Am Samstagnachmittag nach dem Aufmarsch drangen die fünf Nazis in ein Zimmer in einem Studentenwohnheim in der Maxvorstadt ein. Sie verwüsteten das Zimmer und stahlen eine Regenbogenfahne sowie Weingläser. Lina Dahm, die den Prozess beobachtet hat, schreibt, was dann passierte:
„Später sollen sie im Englischen Garten Passant*innen aufgefordert haben, auf die Pride-Fahne zu treten.
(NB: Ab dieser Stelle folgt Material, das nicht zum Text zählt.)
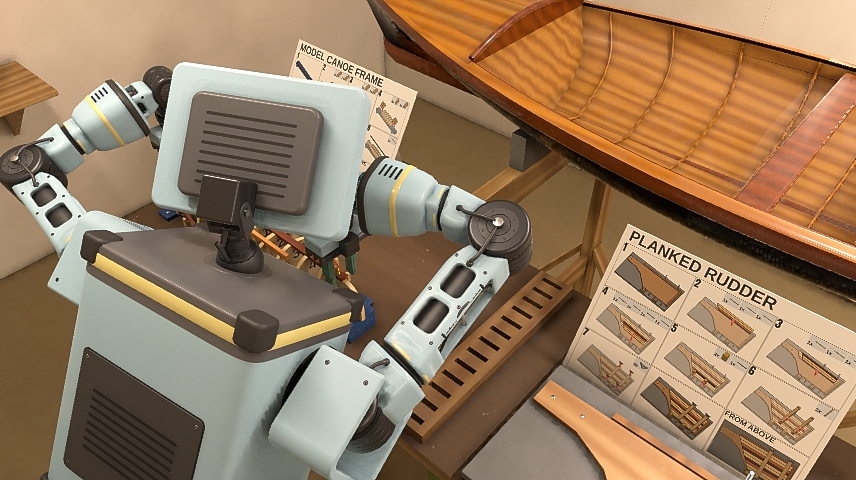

Einer rief ,Heil Hitler‘, es kam zu antisemitischen und queerfeindlichen Beleidigungen. Laut Anklage wurde u.a. geäußert, man wolle ,die Juden auch verbrennen und das großdeutsche Reich aufbauen‘. Die Abendzeitung berichtete damals über die Hassparolen am Monopteros. Hans [Fischer], einer der drei Angeklagten, gab im Prozess außerdem zu, sich im Mai 2023 beim Frühlingsfest mit einem Hitlergruß von seinen FreundInnen verabschiedet zu haben.“
Eine der antisemitischen und queerfeindlichen Äußerungen der Angeklagten war, dass „Gleichgeschlechtlichkeit“ von der Regierung und „dem Judenreich“ aufgezwungen werde.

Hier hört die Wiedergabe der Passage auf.